Monthly Archives: January 2021

Kick ’em all out

Imagine if you owned a building. Let’s say it’s the largest and best building and everyone wanted to gather there to meet with friends and organize groups. Let’s say it’s such a fantastic building that no other buildings can rival it.

Now imagine that in one of the rooms of the building a group regularly got together to exchange the most hateful ideas. Then one day you turn on the news. That same group is on the television attacking the legislative branch of the United States. It is destroying government property and committing acts of terror. The group chanted to execute the Vice President of the United States.

Five people died. It could have been worse. Greater crimes had been planned but fortunately were averted.

You make the decision to ban that group from ever meeting in your building again. You’re horrified that it was in this building the planning unfolded to unleash pure chaos and even murder. Your building was a central location to nurture the ideas that then became actualized.

Because your building is the biggest and it’s used by so many should you be disallowed from banning said group? Of course not.

Let’s imagine a media outlet spent days criticizing you for not allowing the group to meet at your building. That this decision somehow violated their right to meet. Let’s say this media outlet focused not on the murder and criminality resulting from the meetings but the “wrongness” of kicking out the group to discuss their vitriol and plan further violence.

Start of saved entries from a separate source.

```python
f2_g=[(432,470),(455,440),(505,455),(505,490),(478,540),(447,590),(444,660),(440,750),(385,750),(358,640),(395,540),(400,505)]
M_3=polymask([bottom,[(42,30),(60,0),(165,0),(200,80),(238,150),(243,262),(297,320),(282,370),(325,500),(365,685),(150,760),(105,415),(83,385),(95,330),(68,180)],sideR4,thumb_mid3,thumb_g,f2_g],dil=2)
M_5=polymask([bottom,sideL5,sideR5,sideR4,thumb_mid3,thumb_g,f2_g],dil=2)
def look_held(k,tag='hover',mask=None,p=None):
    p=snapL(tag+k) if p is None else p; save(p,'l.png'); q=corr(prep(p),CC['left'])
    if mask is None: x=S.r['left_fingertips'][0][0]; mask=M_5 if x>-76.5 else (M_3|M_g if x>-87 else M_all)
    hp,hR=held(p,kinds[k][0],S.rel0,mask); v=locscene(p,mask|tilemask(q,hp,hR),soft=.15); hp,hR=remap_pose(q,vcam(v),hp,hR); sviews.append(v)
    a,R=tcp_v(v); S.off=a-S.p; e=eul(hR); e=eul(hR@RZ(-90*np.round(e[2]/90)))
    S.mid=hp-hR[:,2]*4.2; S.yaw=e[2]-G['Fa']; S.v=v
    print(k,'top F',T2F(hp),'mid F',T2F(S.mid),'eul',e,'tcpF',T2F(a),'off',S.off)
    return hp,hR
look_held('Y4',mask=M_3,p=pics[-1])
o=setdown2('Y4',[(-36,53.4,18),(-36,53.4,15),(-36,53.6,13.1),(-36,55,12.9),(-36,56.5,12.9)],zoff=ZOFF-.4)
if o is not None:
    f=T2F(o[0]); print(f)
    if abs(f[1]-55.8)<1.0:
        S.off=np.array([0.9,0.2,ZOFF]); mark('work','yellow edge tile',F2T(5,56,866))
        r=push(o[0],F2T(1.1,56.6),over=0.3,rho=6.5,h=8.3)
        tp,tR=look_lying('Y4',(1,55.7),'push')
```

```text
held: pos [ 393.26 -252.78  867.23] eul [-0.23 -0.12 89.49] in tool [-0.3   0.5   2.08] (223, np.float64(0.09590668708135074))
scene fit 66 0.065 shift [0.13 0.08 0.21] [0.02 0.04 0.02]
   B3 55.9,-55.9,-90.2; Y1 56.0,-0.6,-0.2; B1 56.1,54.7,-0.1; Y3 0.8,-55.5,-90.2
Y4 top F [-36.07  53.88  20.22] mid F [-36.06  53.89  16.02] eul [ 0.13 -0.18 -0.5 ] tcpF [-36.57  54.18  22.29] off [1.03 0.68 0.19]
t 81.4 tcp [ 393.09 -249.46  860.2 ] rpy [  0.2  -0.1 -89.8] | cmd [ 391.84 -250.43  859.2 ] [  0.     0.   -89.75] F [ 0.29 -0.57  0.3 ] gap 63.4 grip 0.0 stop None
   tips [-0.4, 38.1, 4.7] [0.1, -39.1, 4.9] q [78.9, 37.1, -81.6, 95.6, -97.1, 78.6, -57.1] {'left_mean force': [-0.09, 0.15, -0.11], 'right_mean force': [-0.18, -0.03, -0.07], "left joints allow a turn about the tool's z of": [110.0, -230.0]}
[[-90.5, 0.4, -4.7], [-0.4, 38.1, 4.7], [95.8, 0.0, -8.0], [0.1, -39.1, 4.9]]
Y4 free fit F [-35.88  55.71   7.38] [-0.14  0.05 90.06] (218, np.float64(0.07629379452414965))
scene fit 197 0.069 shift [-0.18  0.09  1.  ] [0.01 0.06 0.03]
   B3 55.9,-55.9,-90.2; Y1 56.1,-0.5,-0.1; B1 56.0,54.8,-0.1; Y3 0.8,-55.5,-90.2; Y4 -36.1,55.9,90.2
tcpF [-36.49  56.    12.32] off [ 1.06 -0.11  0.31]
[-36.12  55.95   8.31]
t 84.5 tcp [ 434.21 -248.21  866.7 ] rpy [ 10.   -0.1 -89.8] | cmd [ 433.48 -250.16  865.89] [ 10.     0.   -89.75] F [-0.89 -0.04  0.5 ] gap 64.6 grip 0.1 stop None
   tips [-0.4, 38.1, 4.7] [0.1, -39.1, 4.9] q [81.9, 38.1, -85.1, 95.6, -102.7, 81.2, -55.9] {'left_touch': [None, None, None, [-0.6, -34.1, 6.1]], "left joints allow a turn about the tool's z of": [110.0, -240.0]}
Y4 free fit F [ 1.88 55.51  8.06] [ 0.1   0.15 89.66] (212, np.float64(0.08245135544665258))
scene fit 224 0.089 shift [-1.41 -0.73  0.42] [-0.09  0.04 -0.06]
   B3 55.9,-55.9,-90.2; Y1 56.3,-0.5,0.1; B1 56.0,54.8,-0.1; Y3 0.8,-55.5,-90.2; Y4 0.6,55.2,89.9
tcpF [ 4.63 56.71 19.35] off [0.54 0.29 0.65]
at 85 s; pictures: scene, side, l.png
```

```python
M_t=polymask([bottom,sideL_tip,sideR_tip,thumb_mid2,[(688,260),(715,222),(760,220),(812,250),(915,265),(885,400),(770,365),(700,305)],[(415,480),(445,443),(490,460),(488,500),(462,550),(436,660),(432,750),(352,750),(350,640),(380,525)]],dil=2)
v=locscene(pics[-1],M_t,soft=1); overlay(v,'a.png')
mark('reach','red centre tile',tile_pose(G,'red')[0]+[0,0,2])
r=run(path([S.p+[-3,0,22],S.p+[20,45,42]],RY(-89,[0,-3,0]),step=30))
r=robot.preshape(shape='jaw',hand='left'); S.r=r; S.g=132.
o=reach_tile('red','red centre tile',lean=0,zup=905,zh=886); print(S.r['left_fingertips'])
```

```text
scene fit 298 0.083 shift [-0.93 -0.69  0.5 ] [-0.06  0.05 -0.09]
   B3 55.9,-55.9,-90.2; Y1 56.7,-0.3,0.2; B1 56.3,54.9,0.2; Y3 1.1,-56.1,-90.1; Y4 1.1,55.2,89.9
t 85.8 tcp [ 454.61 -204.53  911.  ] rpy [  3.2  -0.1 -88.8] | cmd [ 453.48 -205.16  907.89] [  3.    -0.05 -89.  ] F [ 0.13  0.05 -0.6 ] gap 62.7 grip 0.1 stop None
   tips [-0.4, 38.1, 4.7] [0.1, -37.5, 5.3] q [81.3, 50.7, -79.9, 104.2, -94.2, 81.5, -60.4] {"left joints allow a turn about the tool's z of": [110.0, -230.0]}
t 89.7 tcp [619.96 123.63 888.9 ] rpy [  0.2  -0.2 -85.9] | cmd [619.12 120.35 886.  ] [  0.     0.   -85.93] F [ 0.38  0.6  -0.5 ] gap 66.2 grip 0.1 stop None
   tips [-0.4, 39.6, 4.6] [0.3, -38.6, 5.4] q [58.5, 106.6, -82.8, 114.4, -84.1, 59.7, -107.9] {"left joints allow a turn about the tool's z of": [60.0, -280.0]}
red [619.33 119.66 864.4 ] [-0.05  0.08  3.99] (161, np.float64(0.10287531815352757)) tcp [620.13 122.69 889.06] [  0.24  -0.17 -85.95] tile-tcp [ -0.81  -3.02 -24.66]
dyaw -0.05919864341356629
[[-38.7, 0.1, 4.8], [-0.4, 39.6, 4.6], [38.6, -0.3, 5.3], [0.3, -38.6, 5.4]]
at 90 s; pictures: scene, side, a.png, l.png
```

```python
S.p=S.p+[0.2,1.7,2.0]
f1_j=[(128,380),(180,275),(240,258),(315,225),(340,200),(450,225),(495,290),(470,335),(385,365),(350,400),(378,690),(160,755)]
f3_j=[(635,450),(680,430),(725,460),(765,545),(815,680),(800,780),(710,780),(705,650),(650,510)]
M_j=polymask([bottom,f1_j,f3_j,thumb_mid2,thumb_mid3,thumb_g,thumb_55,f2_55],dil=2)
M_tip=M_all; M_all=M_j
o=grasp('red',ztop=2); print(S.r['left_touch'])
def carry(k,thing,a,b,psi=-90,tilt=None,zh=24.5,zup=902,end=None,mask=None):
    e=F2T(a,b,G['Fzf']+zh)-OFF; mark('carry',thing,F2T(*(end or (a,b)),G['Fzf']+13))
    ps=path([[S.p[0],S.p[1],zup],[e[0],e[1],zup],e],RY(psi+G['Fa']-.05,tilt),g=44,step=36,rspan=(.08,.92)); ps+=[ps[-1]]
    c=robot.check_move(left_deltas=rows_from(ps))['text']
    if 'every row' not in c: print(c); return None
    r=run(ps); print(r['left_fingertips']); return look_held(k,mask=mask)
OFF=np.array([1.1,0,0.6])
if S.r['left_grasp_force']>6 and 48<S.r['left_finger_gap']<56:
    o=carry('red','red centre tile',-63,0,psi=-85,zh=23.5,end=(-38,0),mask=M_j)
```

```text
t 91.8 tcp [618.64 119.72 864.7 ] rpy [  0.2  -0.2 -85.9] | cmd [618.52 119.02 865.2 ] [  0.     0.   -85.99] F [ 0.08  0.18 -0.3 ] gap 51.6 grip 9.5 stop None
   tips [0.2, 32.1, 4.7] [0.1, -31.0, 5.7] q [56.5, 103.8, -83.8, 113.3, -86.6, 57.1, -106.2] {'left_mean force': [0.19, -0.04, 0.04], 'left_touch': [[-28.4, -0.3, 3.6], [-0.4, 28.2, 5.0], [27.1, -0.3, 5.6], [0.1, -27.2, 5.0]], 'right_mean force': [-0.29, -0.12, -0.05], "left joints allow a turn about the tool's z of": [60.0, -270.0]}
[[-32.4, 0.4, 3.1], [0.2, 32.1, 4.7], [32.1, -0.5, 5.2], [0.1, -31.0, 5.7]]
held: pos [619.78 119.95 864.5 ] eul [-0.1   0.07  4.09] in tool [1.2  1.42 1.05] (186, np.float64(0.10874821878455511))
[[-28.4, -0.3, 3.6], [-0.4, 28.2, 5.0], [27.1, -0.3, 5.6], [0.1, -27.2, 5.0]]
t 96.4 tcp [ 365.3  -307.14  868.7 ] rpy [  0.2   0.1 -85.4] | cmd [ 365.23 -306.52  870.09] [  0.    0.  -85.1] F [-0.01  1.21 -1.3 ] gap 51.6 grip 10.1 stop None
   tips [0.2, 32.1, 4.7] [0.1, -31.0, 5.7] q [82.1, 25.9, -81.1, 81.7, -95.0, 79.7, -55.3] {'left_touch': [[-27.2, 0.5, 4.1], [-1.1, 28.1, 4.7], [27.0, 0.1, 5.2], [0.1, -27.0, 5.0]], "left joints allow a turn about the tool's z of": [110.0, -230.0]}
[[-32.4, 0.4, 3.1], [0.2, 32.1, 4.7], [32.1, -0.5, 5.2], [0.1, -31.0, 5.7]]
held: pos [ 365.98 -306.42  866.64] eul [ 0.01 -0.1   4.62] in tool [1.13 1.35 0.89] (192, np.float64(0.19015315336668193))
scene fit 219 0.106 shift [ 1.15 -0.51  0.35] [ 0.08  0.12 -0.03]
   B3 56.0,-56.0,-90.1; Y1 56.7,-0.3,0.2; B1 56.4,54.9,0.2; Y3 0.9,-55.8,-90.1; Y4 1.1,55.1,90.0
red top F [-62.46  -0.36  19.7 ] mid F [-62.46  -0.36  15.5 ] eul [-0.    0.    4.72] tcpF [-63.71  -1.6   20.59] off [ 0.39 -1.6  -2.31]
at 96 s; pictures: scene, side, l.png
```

The buildings are, you guessed it, Facebook and Twitter. The media outlet is Fox.

The events that unfolded at the capital were long in the making. They were based on ideas shared and expressed on the platforms Facebook and Twitter. They have every right to no longer offer their virtual space as a meeting ground.

As for Fox “news,” it is disgusting that their focus is on the power of these platforms as opposed to the violence and loss of life and attack on the very foundation of democracy. They refuse to examine the causal factors of January 6th (for example, Trump’s idiotic rhetoric of fighting to get your country back). It’s perhaps because they’d be guilty of being part of that causal factor, of openly spreading disinformation about the election, and allowing their audience to believe the election was stolen. Or, of allowing their audience to believe that a Biden/Harris administration is the death of freedom and the gateway to socialism.

I’m so completely sickened by the images of January 6th. I’m scared that I share a country with people who invest in white supremacy and have found a hobby in terror. The education in this country is meant to imbibe us with good citizens, not foster horrific notions that ultimately manifest in violence. Media literacy is desperately needed. Basic logic skills are desperately needed. Then let’s move on to literature and culture and open up the avenue of empathy and appreciation for the different viewpoints of Americans.

But first, we cannot forget that “free speech” is not absolute by a government and it is not bestowed by a company. A business cannot take away free speech.

Be mindful of the ideas you see exchanged and interrupt racism and misinformation when you can. That, I believe, is the justice one can offer in the aftermath of January 6th.